En s’ouvrant à internet, la télévision n’est déjà plus un univers stable, nous ne pouvons pas encore présumer de tout ce que cela représente, mais nous pouvons être sûr, que très vite le public pourra décider comment et quand ils souhaitent consommer les contenus de son choix.

Le téléspectateur n’a eu longtemps que le choix de capter ou non le flux proposé par les programmateurs des chaines (consommation linéaire), nous avons pu voir que cela reste encore pour la majorité des français et américains, le premier choix.

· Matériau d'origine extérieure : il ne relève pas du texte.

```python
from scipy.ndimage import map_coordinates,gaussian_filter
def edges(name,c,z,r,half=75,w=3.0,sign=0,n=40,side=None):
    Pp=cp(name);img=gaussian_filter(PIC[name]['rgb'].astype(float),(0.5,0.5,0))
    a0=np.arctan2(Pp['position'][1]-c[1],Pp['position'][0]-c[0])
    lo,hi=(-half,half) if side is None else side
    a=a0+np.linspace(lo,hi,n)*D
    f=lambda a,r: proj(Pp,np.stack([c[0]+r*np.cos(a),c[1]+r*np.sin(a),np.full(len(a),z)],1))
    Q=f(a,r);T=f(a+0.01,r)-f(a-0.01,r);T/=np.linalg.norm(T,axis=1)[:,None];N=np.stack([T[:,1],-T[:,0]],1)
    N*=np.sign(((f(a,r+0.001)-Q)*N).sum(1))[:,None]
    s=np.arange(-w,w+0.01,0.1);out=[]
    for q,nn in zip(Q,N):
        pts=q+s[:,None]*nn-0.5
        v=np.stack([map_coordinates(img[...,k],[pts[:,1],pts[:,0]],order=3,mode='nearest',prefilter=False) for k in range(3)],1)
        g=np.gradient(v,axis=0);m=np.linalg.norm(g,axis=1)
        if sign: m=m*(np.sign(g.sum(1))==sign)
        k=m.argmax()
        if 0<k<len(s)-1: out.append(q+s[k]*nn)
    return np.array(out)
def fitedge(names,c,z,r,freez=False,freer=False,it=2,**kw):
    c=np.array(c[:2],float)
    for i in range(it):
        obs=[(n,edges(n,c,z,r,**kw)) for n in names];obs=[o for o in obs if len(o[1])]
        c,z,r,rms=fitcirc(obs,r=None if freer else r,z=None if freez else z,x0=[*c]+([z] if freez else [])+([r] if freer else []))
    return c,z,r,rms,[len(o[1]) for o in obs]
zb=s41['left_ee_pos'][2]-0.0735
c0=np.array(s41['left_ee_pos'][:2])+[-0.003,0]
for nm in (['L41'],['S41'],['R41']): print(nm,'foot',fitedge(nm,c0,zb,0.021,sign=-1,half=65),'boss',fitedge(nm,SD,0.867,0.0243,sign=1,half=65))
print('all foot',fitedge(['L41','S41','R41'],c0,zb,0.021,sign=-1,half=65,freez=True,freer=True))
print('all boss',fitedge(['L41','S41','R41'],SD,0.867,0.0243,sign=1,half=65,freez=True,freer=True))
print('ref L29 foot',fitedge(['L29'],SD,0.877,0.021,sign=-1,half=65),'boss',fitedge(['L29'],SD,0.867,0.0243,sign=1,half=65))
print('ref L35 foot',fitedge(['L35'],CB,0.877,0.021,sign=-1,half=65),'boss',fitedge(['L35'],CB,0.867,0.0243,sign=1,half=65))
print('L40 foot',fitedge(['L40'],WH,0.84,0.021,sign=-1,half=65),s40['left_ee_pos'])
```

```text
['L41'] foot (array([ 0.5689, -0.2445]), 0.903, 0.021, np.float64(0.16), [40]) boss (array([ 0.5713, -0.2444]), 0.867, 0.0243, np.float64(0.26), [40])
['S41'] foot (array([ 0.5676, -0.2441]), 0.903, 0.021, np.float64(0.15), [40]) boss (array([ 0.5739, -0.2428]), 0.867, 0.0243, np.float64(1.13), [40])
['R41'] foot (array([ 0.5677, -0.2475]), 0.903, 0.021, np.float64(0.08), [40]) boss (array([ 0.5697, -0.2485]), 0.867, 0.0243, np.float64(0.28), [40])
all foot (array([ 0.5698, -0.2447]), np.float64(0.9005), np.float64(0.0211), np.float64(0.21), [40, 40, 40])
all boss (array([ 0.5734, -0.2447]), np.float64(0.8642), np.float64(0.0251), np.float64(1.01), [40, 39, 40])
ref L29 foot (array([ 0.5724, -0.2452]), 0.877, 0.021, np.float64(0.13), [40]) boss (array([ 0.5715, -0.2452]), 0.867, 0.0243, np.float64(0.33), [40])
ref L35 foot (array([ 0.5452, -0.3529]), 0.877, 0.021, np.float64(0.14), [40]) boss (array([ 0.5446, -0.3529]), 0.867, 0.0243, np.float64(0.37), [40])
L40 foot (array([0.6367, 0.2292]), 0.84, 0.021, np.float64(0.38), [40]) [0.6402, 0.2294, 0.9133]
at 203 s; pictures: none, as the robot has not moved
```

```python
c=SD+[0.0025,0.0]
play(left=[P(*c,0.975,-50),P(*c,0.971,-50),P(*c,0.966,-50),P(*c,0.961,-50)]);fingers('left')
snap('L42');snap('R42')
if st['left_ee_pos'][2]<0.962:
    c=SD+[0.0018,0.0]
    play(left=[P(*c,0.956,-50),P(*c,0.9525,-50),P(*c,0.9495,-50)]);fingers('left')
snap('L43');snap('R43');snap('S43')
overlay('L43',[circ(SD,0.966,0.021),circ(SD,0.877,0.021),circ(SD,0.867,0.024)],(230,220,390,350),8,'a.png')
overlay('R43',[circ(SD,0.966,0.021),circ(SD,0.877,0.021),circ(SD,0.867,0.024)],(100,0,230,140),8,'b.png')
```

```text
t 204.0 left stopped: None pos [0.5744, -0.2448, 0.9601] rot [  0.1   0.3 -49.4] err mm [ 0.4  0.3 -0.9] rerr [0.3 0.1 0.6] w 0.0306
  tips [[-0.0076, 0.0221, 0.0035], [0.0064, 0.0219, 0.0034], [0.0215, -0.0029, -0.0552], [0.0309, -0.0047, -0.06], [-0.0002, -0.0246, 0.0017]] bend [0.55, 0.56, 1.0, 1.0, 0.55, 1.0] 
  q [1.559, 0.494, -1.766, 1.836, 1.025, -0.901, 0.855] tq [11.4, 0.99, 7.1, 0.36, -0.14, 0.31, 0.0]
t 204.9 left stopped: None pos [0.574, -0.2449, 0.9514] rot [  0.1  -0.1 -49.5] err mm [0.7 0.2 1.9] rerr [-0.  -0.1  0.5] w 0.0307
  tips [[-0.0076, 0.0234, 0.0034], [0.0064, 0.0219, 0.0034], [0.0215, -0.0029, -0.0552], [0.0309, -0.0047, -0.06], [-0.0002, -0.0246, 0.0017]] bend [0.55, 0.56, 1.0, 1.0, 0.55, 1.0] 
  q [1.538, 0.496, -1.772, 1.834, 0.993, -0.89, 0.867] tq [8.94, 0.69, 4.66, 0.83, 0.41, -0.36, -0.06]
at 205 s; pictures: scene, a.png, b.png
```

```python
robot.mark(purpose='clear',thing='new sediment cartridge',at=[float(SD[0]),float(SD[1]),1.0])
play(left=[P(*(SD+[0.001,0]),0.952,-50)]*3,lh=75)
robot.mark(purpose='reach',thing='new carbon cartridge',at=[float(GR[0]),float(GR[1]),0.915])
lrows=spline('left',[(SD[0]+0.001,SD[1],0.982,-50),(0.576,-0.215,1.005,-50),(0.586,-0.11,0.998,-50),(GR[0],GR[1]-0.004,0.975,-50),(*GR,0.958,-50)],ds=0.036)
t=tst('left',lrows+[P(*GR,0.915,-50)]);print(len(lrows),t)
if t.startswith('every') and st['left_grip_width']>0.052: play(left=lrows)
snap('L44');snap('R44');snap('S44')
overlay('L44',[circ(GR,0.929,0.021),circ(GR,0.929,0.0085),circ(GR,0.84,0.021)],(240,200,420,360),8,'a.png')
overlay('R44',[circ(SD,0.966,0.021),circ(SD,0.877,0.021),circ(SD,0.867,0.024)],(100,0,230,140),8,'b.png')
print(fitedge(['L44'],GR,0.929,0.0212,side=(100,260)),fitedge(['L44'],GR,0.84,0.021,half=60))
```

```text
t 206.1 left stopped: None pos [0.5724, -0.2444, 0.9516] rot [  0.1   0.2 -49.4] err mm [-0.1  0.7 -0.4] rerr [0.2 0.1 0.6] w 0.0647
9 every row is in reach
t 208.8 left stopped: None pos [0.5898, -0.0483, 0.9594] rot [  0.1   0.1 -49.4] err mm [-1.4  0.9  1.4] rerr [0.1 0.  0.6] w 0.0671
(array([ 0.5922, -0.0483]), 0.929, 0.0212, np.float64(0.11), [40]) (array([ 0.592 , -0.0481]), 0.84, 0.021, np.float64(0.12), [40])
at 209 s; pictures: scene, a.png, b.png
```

Mais le développement récent de la VOD (33 millions connaissent la VOD  et 4,6 millions de personnes utilisent le VOD), l’accès via le téléchargement ou l’enregistrement sur des magnétoscopes numériques libèrent le consommateur des contraintes de la programmation et autorisent le public à consommer comme il le souhaite le contenu de leur choix (consommation dite dé-linéarisé).

Chiffres VOD

  • 33 Millions de personnes connaissent la VOD (86% des internautes)
  • 4,6 Millions de personnes utilisent la VOD (27% des internautes)
  • 90% Sera le taux de pénétration de la VOD en 2015
  • 75% des commandes de VOD en 2010 sont du Cinéma / Vidéo Premium
  • 64% des programmes sur les chaines TV françaises sont dispos en catch up TV

Soit en moyenne15000 vidéos dispos. On estime à 90 % le taux de pénétration de la VOD en 2015. Un potentiel énorme à exploiter. 75 % des commandes de VOD en 2010 sont du cinéma / vidéo Prémium.

(Etude plinkers)

Les contenus des chaines de télévision classique (broadcasting) conservent encore le monopole de l’attention du public mais pour combien de temps…L’opération perte de contrôle sur les moyens de distribuer des contenus continue. Les chaines classiques ont perdu leur rôle prescripteur. Pour les moins de 35 ans, la télévision n’est déjà plus la source d’information de référence. Ils se sentent aussi bien informé par les réseaux sociaux. Les jeunes de moins de 24 ans passent déjà plus de temps devant Internet que devant la télévision.